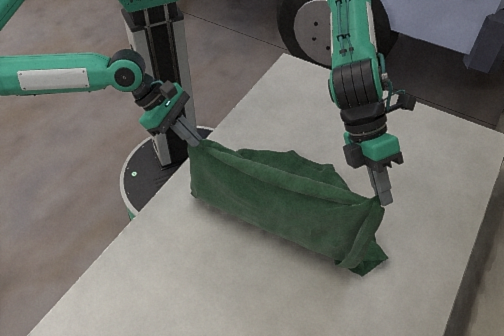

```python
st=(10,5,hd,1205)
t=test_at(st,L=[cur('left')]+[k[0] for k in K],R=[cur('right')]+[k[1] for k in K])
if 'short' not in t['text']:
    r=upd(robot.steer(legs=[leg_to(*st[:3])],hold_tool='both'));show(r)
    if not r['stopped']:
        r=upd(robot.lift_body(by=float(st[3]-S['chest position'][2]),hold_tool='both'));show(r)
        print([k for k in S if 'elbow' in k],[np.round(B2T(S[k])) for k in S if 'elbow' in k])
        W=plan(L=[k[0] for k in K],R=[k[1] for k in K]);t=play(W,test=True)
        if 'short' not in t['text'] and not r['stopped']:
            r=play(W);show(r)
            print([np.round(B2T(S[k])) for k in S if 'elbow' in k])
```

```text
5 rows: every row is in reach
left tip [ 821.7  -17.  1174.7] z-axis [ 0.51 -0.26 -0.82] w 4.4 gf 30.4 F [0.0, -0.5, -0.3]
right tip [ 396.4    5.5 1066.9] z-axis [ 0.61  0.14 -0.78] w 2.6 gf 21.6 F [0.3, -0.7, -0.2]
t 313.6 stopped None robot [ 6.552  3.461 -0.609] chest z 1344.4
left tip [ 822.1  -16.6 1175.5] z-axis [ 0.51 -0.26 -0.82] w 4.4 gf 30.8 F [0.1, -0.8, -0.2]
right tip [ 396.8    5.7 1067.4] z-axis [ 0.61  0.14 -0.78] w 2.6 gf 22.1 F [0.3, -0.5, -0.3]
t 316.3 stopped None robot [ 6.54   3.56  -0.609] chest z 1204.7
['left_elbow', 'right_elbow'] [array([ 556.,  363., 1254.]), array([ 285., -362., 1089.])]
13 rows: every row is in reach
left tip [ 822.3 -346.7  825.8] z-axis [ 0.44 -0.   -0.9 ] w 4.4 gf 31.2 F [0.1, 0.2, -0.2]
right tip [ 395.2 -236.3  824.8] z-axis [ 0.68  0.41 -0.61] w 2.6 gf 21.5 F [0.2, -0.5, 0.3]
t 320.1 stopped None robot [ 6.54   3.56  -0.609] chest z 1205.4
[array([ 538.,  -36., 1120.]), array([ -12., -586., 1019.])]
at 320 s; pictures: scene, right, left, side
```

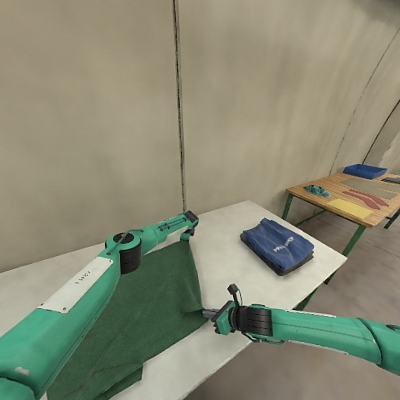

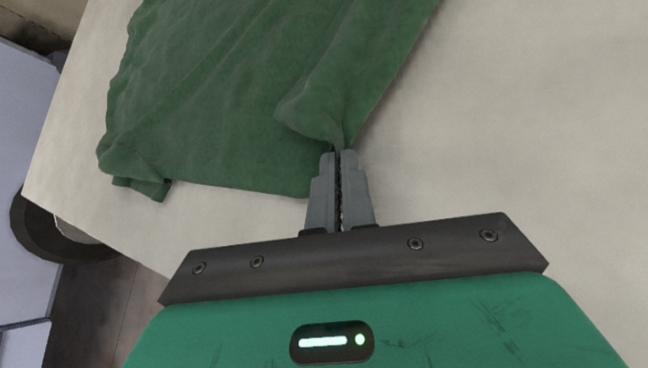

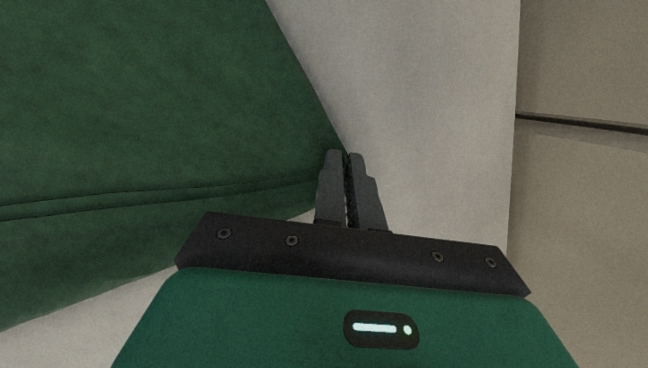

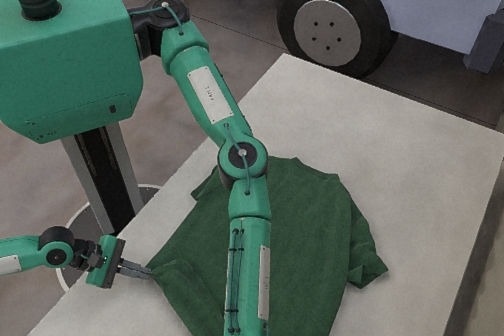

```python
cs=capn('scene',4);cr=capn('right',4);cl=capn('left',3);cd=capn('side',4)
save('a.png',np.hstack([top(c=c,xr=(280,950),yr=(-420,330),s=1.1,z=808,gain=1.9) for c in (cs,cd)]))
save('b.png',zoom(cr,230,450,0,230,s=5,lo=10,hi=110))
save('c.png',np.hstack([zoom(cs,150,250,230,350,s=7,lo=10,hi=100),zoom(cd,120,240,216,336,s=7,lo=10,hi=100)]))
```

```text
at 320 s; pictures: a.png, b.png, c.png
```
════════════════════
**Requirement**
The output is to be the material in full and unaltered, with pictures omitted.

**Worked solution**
```python
st=(10,5,hd,1205)
t=test_at(st,L=[cur('left')]+[k[0] for k in K],R=[cur('right')]+[k[1] for k in K])
if 'short' not in t['text']:
    r=upd(robot.steer(legs=[leg_to(*st[:3])],hold_tool='both'));show(r)
    if not r['stopped']:
        r=upd(robot.lift_body(by=float(st[3]-S['chest position'][2]),hold_tool='both'));show(r)
        print([k for k in S if 'elbow' in k],[np.round(B2T(S[k])) for k in S if 'elbow' in k])
        W=plan(L=[k[0] for k in K],R=[k[1] for k in K]);t=play(W,test=True)
        if 'short' not in t['text'] and not r['stopped']:
            r=play(W);show(r)
            print([np.round(B2T(S[k])) for k in S if 'elbow' in k])
```

```text
5 rows: every row is in reach
left tip [ 821.7  -17.  1174.7] z-axis [ 0.51 -0.26 -0.82] w 4.4 gf 30.4 F [0.0, -0.5, -0.3]
right tip [ 396.4    5.5 1066.9] z-axis [ 0.61  0.14 -0.78] w 2.6 gf 21.6 F [0.3, -0.7, -0.2]
t 313.6 stopped None robot [ 6.552  3.461 -0.609] chest z 1344.4
left tip [ 822.1  -16.6 1175.5] z-axis [ 0.51 -0.26 -0.82] w 4.4 gf 30.8 F [0.1, -0.8, -0.2]
right tip [ 396.8    5.7 1067.4] z-axis [ 0.61  0.14 -0.78] w 2.6 gf 22.1 F [0.3, -0.5, -0.3]
t 316.3 stopped None robot [ 6.54   3.56  -0.609] chest z 1204.7
['left_elbow', 'right_elbow'] [array([ 556.,  363., 1254.]), array([ 285., -362., 1089.])]
13 rows: every row is in reach
left tip [ 822.3 -346.7  825.8] z-axis [ 0.44 -0.   -0.9 ] w 4.4 gf 31.2 F [0.1, 0.2, -0.2]
right tip [ 395.2 -236.3  824.8] z-axis [ 0.68  0.41 -0.61] w 2.6 gf 21.5 F [0.2, -0.5, 0.3]
t 320.1 stopped None robot [ 6.54   3.56  -0.609] chest z 1205.4
[array([ 538.,  -36., 1120.]), array([ -12., -586., 1019.])]
at 320 s; pictures: scene, right, left, side
```





```python
cs=capn('scene',4);cr=capn('right',4);cl=capn('left',3);cd=capn('side',4)
save('a.png',np.hstack([top(c=c,xr=(280,950),yr=(-420,330),s=1.1,z=808,gain=1.9) for c in (cs,cd)]))
save('b.png',zoom(cr,230,450,0,230,s=5,lo=10,hi=110))
save('c.png',np.hstack([zoom(cs,150,250,230,350,s=7,lo=10,hi=100),zoom(cd,120,240,216,336,s=7,lo=10,hi=100)]))
```

```text
at 320 s; pictures: a.png, b.png, c.png
```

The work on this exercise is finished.